Scale breaking and fluid dynamics in a dilute two-dimensional Fermi gas

TL;DR

This paper investigates the scale anomaly effects on collective modes in a dilute 2D Fermi gas, calculating sound speed and bulk viscosity, and comparing results with experimental data.

Contribution

It provides theoretical predictions for the anomaly-induced shifts in sound speed and viscosity in a 2D Fermi gas, aligning with recent experimental observations.

Findings

Anomaly in the speed of sound scales as z/[log(T/E_B)]^2

Bulk viscosity scales as z^2/[log(T/E_B)]^6

Results are consistent with experimental measurements of frequency shift and damping rate

Abstract

We study two observables related to the anomalous breaking of scale invariance in a dilute two dimensional Fermi gas, the frequency shift and damping rate of the monopole mode in a harmonic confinement potential.
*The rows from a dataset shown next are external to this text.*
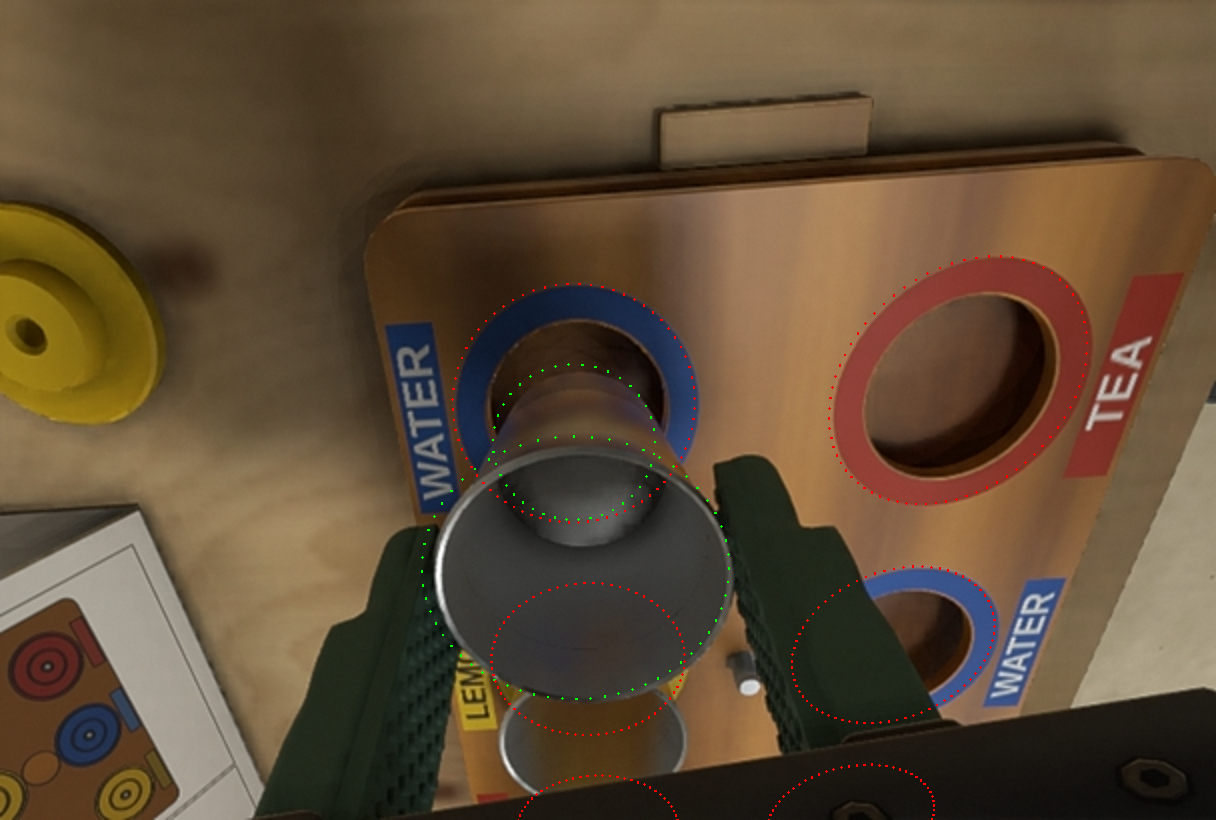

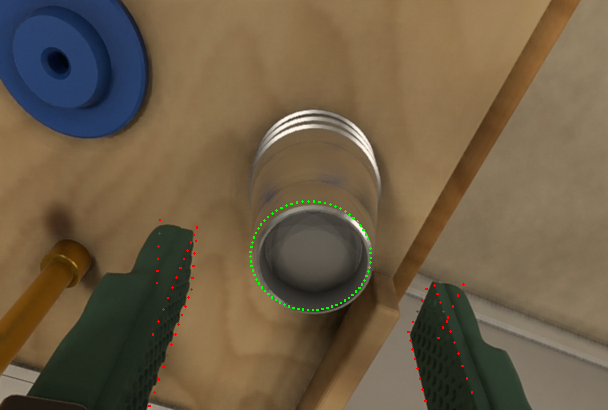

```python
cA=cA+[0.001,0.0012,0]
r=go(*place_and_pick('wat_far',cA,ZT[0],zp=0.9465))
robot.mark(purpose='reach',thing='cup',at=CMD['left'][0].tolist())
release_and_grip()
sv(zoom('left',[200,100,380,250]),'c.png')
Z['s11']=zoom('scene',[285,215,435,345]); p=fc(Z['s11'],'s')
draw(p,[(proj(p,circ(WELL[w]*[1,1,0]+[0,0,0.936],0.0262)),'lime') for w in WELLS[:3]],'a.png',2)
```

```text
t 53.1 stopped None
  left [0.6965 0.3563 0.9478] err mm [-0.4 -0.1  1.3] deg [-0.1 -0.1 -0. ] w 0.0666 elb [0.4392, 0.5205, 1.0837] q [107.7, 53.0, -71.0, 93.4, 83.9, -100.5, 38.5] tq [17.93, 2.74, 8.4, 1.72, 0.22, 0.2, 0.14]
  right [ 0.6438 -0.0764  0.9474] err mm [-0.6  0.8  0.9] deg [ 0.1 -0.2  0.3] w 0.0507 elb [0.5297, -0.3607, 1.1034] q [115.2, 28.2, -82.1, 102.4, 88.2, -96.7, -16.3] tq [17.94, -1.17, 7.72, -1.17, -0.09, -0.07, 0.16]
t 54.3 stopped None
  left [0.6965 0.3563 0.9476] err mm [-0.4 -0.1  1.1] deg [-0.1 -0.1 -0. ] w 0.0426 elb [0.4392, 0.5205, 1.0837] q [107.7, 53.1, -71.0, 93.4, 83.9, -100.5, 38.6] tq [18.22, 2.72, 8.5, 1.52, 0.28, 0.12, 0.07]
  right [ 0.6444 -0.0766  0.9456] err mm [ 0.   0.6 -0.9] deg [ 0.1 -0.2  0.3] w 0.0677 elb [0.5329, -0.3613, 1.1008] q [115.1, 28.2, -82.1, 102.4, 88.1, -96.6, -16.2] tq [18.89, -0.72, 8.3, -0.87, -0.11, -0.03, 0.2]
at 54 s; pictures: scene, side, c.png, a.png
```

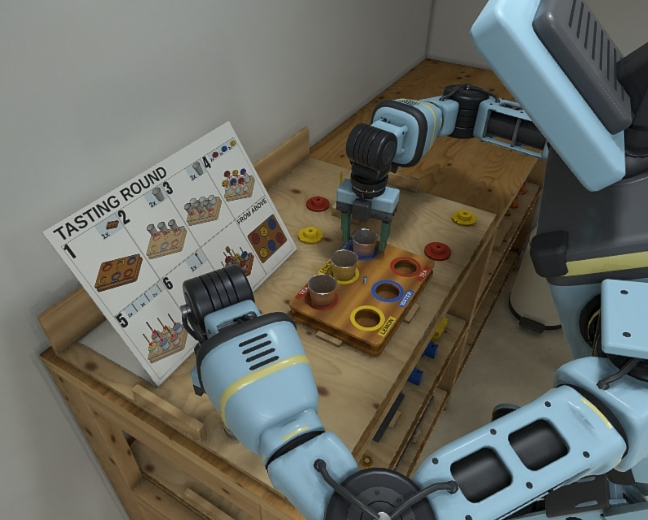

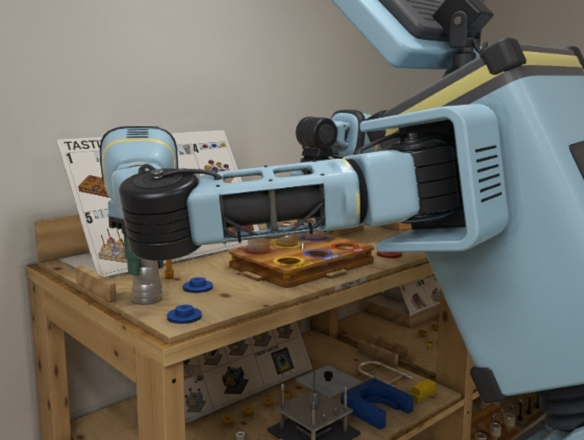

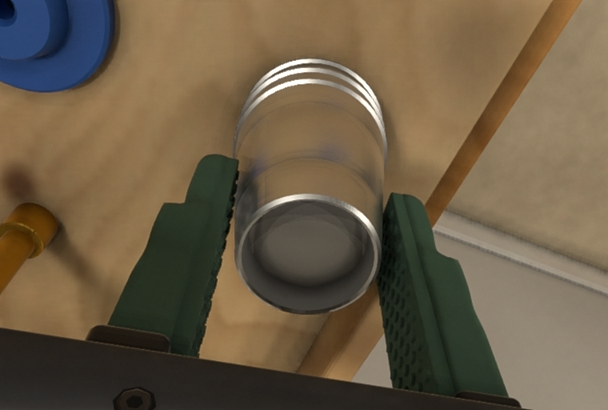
For this purpose we compute the speed of sound and the bulk viscosity of the two dimensional gas in the high temperature limit. We show that the anomaly in the speed of sound scales as $(2P-\rho c_s^2)/P\sim z/[\log(T/E_B)]^2$, and that the bulk viscosity $\zeta$ scales as $\zeta/\eta \sim z^2/[\log(T/E_B)]^6$. Here, $P$ is the pressure, $c_s^2$ is the speed of sound, $\eta$ is the shear viscosity, $z$ is the fugacity, and $E_B$ is the two-body binding energy. We show that our results are consistent with the experimental results of Vogt et al. [Phys. Rev. Lett. 108, 070404 (2012)]. Vogt et al. reported a frequency shift $\delta\omega/\omega$ of the order of a few percent, and a damping rate smaller than the background rate $\Gamma/\omega_0\sim 5%$.